= Jarosław Skulski =

Polish actor (1907–1977)

Jarosław Skulski (March 30, 1907 in Ufa, Russia – July 22, 1977 in Warsaw, Poland) was a Russian-born Polish film and theatre actor, who has also acted in Poland's Theatre Television and radio plays from Polskie Radio.

==Biography==
Born in the Russian Empire, Skulski came to Poland at age 13 in 1920 with his family. After matriculation and completing military service, he began his studies at the Faculty of Architecture at Warsaw University of Technology, which was interrupted in 1933. He then joined the National Institute of Theatre Arts, specifically the Faculty of Acting, where he graduated.

Before 1939 he performed in Warsaw and Kalisz, and took part in set design. In 1938 he made his debut in film. During World War II, he was employed to trade firewood.

In 1944 he became an actor in the Russian theater Tanagara, where he played in a variety show.

Before the outbreak of the Werwolf, he left Warsaw and escaped through the front lands liberated by the Red Army. Initially he organized in the Otwock and Lublin theaters Militia and then engaged in Lublin-based Polish Army. The theater moved along with the army, in 1945, he was in Łódź. Skulski performed there until the end of 1946, after which he moved to Warsaw. The following season he played at the Municipal Dramatic Theatre, and from 1947 until 1949 at the New Theatre.

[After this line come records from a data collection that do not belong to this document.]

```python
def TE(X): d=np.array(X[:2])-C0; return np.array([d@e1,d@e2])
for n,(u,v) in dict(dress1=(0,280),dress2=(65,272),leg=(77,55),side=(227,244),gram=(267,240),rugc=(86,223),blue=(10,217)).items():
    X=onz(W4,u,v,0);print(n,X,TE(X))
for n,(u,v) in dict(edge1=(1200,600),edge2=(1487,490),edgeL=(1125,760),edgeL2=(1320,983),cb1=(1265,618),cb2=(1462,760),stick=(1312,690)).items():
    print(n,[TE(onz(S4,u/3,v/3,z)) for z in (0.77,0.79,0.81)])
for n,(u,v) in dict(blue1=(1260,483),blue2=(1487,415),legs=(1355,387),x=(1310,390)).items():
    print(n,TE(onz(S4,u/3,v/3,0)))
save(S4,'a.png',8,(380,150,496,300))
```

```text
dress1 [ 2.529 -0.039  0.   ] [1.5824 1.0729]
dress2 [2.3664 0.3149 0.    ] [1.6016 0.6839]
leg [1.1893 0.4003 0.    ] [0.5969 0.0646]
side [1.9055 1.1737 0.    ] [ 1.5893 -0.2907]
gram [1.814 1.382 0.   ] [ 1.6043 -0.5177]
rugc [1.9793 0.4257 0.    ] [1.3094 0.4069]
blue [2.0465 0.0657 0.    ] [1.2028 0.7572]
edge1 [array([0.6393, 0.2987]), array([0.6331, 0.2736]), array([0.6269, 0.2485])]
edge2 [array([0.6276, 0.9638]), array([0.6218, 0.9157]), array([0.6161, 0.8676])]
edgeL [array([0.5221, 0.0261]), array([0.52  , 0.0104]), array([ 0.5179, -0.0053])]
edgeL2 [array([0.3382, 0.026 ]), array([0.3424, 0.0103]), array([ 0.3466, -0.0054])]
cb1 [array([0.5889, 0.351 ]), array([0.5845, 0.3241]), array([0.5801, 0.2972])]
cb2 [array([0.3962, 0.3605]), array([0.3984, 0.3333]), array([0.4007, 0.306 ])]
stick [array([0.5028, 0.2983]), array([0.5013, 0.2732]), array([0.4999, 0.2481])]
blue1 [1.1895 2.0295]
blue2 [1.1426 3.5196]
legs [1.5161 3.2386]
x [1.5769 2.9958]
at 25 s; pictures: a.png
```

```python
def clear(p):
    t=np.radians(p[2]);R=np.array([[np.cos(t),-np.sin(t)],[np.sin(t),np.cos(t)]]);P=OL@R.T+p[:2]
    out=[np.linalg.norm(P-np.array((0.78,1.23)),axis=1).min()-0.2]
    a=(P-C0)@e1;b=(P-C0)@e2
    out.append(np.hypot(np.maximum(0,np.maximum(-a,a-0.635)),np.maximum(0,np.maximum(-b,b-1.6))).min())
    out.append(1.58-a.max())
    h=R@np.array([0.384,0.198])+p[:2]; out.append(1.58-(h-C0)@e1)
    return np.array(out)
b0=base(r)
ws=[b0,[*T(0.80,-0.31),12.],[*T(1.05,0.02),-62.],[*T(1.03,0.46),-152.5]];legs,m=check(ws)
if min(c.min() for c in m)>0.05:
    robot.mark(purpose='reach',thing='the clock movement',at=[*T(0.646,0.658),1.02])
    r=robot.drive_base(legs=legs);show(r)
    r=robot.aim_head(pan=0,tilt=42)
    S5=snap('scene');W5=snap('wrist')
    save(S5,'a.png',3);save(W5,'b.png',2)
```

In the years 1949-1959, he often changed the scene he played in the Dramatic Theatre in Częstochowa, from 1952 to 1956 at the Dramatic Theatre in Szczecin, and from 1956 to 1959 at the Osterwa Theatre in Lublin. In 1959 he returned to Warsaw and then became an actor at the Dramatic Theatre in Warsaw, where he played until his retirement in 1975.